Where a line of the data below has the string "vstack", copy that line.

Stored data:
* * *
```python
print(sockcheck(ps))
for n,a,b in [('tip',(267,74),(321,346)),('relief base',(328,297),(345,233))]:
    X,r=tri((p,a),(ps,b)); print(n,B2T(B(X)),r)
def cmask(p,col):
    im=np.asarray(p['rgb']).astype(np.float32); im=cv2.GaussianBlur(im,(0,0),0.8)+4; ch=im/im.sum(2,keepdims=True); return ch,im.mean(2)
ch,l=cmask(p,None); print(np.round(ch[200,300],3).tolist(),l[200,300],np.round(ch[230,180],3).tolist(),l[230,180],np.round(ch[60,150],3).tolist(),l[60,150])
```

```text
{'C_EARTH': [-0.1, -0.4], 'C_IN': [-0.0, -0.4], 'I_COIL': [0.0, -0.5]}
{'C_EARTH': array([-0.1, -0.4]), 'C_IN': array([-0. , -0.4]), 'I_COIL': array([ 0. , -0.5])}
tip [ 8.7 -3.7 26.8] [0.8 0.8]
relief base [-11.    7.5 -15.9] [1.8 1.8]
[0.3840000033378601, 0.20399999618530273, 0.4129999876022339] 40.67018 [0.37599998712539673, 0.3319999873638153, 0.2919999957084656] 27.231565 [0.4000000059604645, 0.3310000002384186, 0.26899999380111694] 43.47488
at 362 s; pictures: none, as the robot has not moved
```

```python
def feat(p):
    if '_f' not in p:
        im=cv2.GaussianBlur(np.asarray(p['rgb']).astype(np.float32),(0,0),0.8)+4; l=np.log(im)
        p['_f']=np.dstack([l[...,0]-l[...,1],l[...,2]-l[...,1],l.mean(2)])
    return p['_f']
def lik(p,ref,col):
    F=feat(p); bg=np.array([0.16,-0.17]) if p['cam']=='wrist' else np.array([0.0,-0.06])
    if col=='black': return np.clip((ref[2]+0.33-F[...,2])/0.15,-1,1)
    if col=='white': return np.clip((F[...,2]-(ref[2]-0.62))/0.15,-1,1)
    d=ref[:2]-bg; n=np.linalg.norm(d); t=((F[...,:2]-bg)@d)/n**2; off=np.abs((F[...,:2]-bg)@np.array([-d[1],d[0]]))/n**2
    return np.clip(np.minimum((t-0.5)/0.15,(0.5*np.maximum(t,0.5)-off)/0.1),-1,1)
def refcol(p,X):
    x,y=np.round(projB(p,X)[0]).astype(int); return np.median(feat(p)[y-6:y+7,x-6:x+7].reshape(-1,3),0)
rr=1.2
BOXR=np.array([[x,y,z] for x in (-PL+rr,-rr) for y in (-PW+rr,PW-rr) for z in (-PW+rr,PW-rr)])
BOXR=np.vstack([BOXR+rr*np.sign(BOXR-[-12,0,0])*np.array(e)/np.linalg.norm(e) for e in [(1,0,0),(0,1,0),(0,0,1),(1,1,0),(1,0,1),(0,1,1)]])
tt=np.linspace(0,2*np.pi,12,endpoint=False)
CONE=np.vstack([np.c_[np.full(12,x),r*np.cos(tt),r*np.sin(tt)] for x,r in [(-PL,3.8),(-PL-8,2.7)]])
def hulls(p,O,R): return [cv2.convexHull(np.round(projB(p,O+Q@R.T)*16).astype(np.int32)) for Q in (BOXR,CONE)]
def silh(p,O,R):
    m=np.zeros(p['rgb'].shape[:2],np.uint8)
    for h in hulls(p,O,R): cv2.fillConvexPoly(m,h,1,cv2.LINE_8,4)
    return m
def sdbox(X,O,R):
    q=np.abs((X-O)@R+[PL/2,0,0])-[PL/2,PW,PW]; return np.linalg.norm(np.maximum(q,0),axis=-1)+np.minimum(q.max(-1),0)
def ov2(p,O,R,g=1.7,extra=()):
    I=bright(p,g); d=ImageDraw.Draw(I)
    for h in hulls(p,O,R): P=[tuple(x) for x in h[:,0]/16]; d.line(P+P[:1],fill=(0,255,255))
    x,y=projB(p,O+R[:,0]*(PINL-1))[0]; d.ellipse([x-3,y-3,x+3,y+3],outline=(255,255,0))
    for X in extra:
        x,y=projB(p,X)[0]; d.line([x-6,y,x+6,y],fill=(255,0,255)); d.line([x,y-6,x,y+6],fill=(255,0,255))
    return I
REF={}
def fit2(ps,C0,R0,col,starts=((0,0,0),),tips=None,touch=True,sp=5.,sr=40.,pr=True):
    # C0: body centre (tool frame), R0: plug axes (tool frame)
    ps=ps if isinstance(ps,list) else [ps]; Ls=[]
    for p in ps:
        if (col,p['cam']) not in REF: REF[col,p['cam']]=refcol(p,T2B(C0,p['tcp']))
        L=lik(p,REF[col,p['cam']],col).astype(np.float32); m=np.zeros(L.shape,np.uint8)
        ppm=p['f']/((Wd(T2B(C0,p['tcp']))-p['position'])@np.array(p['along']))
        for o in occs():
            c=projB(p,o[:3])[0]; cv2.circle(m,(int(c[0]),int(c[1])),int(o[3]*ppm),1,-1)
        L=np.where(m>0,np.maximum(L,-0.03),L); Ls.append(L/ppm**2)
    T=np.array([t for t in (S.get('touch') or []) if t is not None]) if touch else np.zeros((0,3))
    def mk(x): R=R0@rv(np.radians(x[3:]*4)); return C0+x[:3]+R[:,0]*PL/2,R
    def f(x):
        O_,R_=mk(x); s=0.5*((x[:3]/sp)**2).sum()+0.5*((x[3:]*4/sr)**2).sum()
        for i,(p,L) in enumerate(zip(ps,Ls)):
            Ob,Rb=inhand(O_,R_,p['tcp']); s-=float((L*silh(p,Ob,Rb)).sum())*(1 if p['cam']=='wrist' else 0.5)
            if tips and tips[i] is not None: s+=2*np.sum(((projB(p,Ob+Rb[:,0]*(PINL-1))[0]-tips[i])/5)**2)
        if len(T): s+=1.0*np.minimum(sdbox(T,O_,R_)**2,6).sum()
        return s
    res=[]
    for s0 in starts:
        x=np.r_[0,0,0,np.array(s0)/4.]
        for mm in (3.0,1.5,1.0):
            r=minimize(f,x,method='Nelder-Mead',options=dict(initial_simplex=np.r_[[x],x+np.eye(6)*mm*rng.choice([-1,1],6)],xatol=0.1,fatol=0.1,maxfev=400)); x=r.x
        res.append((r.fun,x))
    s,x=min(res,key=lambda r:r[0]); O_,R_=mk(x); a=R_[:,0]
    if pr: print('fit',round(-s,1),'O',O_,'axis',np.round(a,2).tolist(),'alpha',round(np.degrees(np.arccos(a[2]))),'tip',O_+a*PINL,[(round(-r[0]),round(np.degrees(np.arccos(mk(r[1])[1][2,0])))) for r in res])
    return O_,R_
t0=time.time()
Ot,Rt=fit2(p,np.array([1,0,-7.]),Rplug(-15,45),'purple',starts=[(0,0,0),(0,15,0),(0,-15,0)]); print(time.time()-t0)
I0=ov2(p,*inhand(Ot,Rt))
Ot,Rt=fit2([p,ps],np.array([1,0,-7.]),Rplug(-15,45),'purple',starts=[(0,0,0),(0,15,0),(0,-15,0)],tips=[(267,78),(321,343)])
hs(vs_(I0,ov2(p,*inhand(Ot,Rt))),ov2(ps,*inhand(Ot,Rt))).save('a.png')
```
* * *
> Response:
BOXR=np.vstack([BOXR+rr*np.sign(BOXR-[-12,0,0])*np.array(e)/np.linalg.norm(e) for e in [(1,0,0),(0,1,0),(0,0,1),(1,1,0),(1,0,1),(0,1,1)]])
CONE=np.vstack([np.c_[np.full(12,x),r*np.cos(tt),r*np.sin(tt)] for x,r in [(-PL,3.8),(-PL-8,2.7)]])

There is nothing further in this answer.